Noi non siamo tra quelli che non hanno provato a comprendere le ragioni politiche che l’hanno portata a ripetuti successi elettorali. Riteniamo tuttora legittima la prospettiva di una “rivoluzione liberale”, nei termini in cui la presentò durante la sua discesa in campo del 1994. Riteniamo fondata la preoccupazione per un governo retto da una fetta consistente dell’inetta classe dirigente del centrosinistra, che tanta parte è stata delle sue fortune politiche. Aborriamo sinceramente il moralismo giustizialista di matrice illiberale contro il quale Lei ha sempre mostrato di voler combattere.
Ma quand’è stata, Presidente, la rivoluzione liberale? Non è la classe dirigente cresciuta alla sua ombra ancor più inetta e incapace di quella cui doveva contrapporsi?

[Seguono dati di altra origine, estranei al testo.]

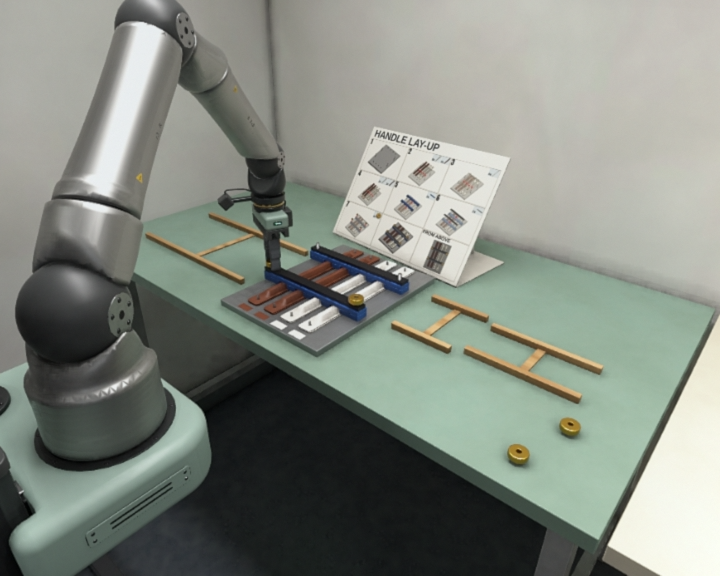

Non si è rivelato il rimedio peggiore del male? Con che diritto Lei sbraita oggi contro i giudici che la incastreranno dopo avere sempre anteposto la risoluzione legislativa dei suoi problemi personali a una grande riforma sistemica della giustizia italiana?
Non possiamo nasconderci che per colpe soprattutto sue Lei ha finito per farsi macchietta delle più caricaturali descrizioni dei suoi avversari più acerrimi, che ciechi ad ogni ragione politica facevano dell’antiberlusconismo fine a sè stesso la propria ragione di esistenza politica. Ma Lei, con la sua irriducibile incapacità di accettare i propri limiti politici e umani, ha finito per dare ragione a chi aveva torto.

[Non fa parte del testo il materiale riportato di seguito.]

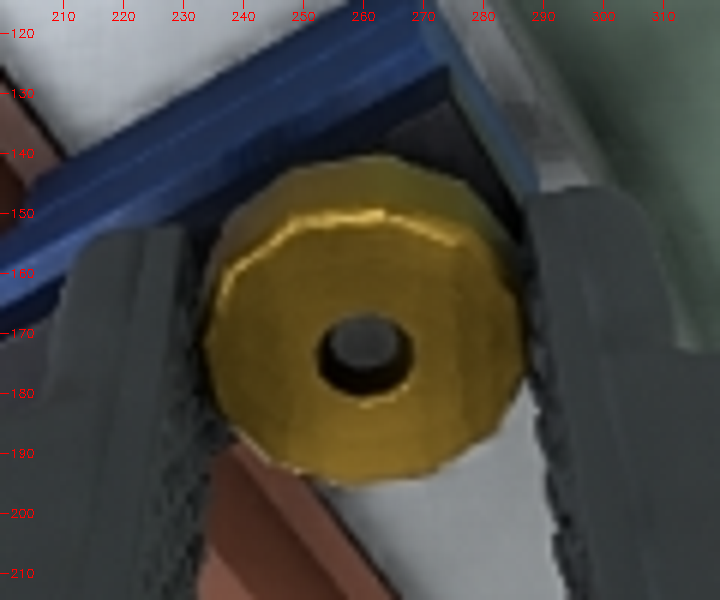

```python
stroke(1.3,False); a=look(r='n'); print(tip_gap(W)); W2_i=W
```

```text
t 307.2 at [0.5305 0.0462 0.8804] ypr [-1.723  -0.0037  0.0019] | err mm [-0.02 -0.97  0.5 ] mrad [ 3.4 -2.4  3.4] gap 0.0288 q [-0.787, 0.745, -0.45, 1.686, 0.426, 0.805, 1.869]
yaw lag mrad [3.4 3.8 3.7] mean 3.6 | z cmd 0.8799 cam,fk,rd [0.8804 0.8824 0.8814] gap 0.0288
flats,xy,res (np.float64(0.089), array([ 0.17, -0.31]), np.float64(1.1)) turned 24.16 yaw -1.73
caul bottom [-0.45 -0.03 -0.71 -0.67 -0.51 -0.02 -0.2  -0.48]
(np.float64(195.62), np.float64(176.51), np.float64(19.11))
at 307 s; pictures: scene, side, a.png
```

A lei che continua a dire di voler resistere, tenendo il paese in ostaggio delle sue smanie, Labouratorio chiede allora di nuovo: fino a quando abuserai, Berlusconi, della nostra pazienza?
Andrea Pisauro_26 anni, ciceroniano convinto fin dall’età della ragione, non ha ancora raggiunto l’età della ragione. Dedica questo pezzo al suo professore di latino e greco.